Le député européen et conseiller régional veut qu'après les cantonales, le Conseil général s'engage. Alain Lamassoure. Ce qui se passe dans le monde arabe, forcément. Nous sommes à un tournant de l'Histoire, plus important encore que la chute du mur de Berlin. Le vrai début du XXIe siècle, il est là. Des peuples découvrent qu'ils peuvent prendre le pouvoir à mains nues. Si on excepte la Libye, certes. Mais le mouvement est irréversible et c'est une formidable bonne nouvelle pour tous ceux qui sont encore asservis de par le monde ! C'est aussi une bonne nouvelle pour nos banlieues, où des Français d'origine étrangère pouvaient se sentir mal à l'aise jusqu'à présent entre leurs deux cultures.
Vous croyez que ces révolutions contribuent à la montée du Front national dans les sondages ?Non. La France n'est pas menacée par ces événements. Il ne faut pas en avoir peur. La montée du vote extrémiste s'explique davantage par le fait qu'on vient de vivre une crise mondiale énorme. La France en sort mieux que d'autres pays. Mais comment va la France exactement ? Quelles sont ses perspectives ? Les Français sont dans le désarroi, l'inquiétude. Ils attendent un message, le message de l'après-crise, qui ne vient pas. J'attends du président de la République qu'il délivre ce message. Il aurait pu le faire au moment du remaniement…
Vous évoquez le remaniement. Le départ de Michèle Alliot-Marie du gouvernement était inéluctable ?
Je crois que le président de la République a pris la bonne décision. Il aurait même mieux valu la prendre plus tôt.
La campagne des cantonales bat son plein. Vous vous y intéressez ?Bien sûr. En tant que conseiller régional, je me déplace beaucoup en Aquitaine. En tant que député européen, ma circonscription court sur tout le Grand Sud-Ouest. Une campagne électorale, même pour une élection locale, ça reste un moment privilégié de dialogue entre citoyens et politiques.
Le Conseil général peut basculer à gauche, à votre avis ?Cette élection se fait dans un contexte national difficile pour la droite. Mais la majorité départementale sortante UMP-Forces 64 a bien travaillé. Son bilan est très positif. Elle a conclu un accord programmatique et électoral sérieux, qui s'appuie sur une méthode de travail qui a fait ses preuves.

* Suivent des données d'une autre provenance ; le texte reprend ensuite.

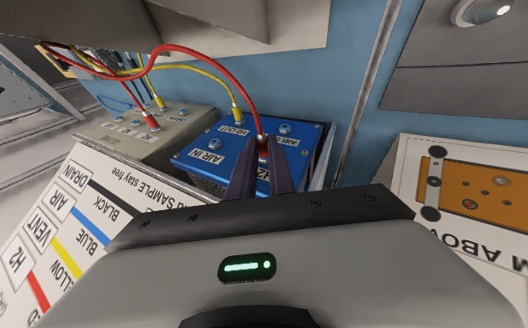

Vous êtes un ardent défenseur de la LGV. Mais l'exécutif départemental, lui, semble traîner des pieds pour son financement…Il s'agit, pour l'instant, du financement du tronçon entre Tours et Bordeaux. Et j'observe que la région Poitou-Charentes de Mme Royale, concernée au premier chef, n'a toujours pas donné son accord pour payer ! En Pyrénées-Atlantiques, la négociation n'a pas avancé parce qu'on était dans une logique de « donnant-donnant » avec l'État. Maintenant, on ne peut plus perdre de temps. Après les élections cantonales, il faudra signer.
Le projet de nouvelle liaison routière entre Pau et Oloron fait également débat. Vous le soutenez ?Oui. On ne peut pas dire qu'il faut conforter le tissu économique oloronais, où il y a quand même de grosses entreprises comme Messier et Lindt, et se contenter de la route actuelle ! Le développement du ferroutage n'est pas non plus suffisant. Ceux qui disent le contraire sont les mêmes qui repoussent la future LGV parce qu'ils ne veulent rien de ce qui est moderne.
On peut pourtant être moderne et respectueux de l'environnement, à l'exemple de l'A 65 Pau-Langon. Or aujourd'hui, on voit bien que le vrai clivage politique n'est plus gauche contre droite - les socialistes n'ont plus de projet. Il se situe entre ceux qui veulent retrouver la croissance, le dynamisme économique, et ceux comme Europe Écologie Les Verts qui s'opposent à tous travaux, investissements publics et tout progrès.